LES INTIMES 2 de François Huglo par Jean-Pierre Bobillot
François Huglo est le lecteur le plus pointilleux et « à sauts et à gambades », le plus « à la lettre » et digressif, que je connaisse.
« À la lettre » : c’est qu’il a, depuis longtemps, compris qu’on n’accède pas « directement » aux recoins les plus secrets des circonvolutions cérébrales – aux lieux où s’élabore, et où se dépose, « le sens » – sans s’être d’abord longuement, indolemment ou trépignamment, aventuré (avanturé ?) parmi les plus humbles maillons, plus ou moins fortement concaténés, du dit ou de l’écrit (des « énoncés », du « texte »), offerts sans voile et sans réserve à l’œil ou à l’oreille, aux doigts ou à la bouche – soit, « aux sens » –, proférés : phonèmes et syllabes, et/ou tracés : lettres et graphèmes – erronément tenus, par maints linguistes et, hélas ! pédagogues, comme « extérieurs au sens » (« Le premier mot n’était qu’un bruissement », écrit-il… mais, justement : c’était aussi un mot.) Le « petit d’homme » (in-fans) n’a-t-il pas vocation à entrer dans le symbolique par la vocalisation, y compris de ce qu’il apprendra, tôt ou tard, par l’alphabétisation, à lire et à écrire ?
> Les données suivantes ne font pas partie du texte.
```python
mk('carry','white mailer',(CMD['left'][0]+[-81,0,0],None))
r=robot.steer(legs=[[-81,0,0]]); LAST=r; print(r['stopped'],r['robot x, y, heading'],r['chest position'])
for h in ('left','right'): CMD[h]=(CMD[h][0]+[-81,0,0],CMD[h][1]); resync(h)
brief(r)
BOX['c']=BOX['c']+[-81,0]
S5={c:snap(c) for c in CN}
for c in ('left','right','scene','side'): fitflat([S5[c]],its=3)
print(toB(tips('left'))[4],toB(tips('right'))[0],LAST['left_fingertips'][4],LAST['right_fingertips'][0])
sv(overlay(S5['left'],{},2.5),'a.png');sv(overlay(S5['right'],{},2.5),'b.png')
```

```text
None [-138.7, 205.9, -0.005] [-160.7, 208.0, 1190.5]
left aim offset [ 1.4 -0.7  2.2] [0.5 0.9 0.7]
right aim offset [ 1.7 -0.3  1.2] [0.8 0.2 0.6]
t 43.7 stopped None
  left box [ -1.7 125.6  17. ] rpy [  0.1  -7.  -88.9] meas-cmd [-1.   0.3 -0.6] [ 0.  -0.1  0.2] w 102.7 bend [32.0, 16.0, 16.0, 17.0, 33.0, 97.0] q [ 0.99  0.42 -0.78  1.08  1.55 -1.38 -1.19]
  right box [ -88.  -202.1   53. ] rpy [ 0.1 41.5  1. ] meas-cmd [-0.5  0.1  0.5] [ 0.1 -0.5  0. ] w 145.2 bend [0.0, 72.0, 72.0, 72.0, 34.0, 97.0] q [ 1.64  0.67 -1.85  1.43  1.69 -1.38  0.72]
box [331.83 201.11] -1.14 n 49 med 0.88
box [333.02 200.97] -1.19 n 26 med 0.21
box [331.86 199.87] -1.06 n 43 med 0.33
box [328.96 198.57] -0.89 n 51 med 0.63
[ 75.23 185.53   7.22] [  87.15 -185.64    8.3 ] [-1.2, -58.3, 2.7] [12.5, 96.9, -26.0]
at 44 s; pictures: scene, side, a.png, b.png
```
… À penser, donc : tant il s’avère, à considérer dans toutes ses dimensions sensibles cet apprentissage, que la pensée, à l’instar – c’est-à-dire, à la faveur (qui est ferveur) – de la vocalisation, « se fait dans la bouche ». À la faveur, tout autant, de la dégustation, comme le rappelle – et l’illustre – ce quasi poème en prose, discursif façon Baudelaire, intitulé « Les mots du vin »1, car ce qui vaut au niveau de la lettre (comme élément du signifiant), vaut également à celui du mot (comme composante du signifié) : « La passion pour le vin […] est essentiellement une passion pour la métaphore / Cette passion commence […] dès le jour où l’on écoute, où l’on entend le vin » (je souligne)…
Ce qui différencie ce volume nouveau des Intimes, de celui auquel il succède2 – suivant les mêmes principes et dans la même jubilatoire générosité –, c’est précisément qu’il y est d’emblée fait retour sur divers épisodes de cette progressive entrée dans la-vie-avec-le-langage qui s’effectue, massivement, dans l’enfance, et se poursuit, dans le meilleur des cas, toute une vie durant : aux « notes de lecture » ou « recensions » qui constituaient le tout du précédent volume, se sont en effet adjoints plusieurs morceaux « autobiographiques »3, évoquant (entre autres primes expériences, où le sensoriel détermine largement le sémantique) le son des voix, le bruit des mots, des syllabes, les surprenantes syllabations sauvages auxquelles il s’essaya : « Cas-ter-man, certainement : casse tes mains », l’aspect particulier de certaines lettres qui l’intriguait : « Grandes personnes. La taille dit l’âge. Mais que font celles qui descendent en dessous de la ligne, comme g, j, p, q ? »…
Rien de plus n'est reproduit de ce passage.